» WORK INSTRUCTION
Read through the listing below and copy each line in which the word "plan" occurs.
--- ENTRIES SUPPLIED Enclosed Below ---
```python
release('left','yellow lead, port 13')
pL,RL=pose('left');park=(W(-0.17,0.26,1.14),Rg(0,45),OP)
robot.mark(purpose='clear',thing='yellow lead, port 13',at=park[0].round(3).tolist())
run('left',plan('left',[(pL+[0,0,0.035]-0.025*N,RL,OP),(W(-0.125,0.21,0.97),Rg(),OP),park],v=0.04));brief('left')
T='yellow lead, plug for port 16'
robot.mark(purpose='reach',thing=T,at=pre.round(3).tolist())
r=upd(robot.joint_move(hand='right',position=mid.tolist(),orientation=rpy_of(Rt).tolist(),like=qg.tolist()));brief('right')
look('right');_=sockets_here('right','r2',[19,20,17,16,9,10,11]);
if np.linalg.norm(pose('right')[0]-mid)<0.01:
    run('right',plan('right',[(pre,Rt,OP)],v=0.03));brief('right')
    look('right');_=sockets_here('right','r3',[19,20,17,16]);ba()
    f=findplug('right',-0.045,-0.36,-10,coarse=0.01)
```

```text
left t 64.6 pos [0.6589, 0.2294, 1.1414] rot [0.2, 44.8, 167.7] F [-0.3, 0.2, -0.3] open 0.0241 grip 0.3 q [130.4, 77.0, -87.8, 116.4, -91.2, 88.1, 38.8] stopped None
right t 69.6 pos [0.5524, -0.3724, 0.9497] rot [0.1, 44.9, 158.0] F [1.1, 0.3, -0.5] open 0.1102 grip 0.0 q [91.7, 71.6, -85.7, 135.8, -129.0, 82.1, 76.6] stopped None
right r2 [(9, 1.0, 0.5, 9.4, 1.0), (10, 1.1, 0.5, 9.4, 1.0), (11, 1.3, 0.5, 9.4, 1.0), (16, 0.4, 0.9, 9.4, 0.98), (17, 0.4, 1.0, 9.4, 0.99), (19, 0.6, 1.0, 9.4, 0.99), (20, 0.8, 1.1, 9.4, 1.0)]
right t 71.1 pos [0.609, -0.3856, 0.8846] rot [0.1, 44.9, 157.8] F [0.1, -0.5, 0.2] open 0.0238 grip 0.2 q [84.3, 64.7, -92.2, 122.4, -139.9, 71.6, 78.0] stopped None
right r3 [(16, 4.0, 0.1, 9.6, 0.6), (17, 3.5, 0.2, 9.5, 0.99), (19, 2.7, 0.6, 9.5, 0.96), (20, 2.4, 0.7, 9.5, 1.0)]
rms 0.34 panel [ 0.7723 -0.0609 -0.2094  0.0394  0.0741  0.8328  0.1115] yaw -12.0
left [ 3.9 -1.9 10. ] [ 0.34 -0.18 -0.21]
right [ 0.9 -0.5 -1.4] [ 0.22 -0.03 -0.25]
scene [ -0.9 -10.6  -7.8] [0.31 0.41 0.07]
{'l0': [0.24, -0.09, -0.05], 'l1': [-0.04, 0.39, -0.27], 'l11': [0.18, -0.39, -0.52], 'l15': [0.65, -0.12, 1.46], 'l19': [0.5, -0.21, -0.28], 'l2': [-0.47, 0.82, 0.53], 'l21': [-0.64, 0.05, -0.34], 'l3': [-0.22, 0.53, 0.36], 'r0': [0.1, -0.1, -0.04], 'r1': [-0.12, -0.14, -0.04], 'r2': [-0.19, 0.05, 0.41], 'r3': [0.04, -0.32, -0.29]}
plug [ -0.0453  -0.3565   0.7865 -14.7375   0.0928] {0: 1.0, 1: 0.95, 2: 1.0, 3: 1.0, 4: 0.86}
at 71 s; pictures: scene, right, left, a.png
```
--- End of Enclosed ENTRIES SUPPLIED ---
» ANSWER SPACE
run('left',plan('left',[(pL+[0,0,0.035]-0.025*N,RL,OP),(W(-0.125,0.21,0.97),Rg(),OP),park],v=0.04));brief('left')
    run('right',plan('right',[(pre,Rt,OP)],v=0.03));brief('right')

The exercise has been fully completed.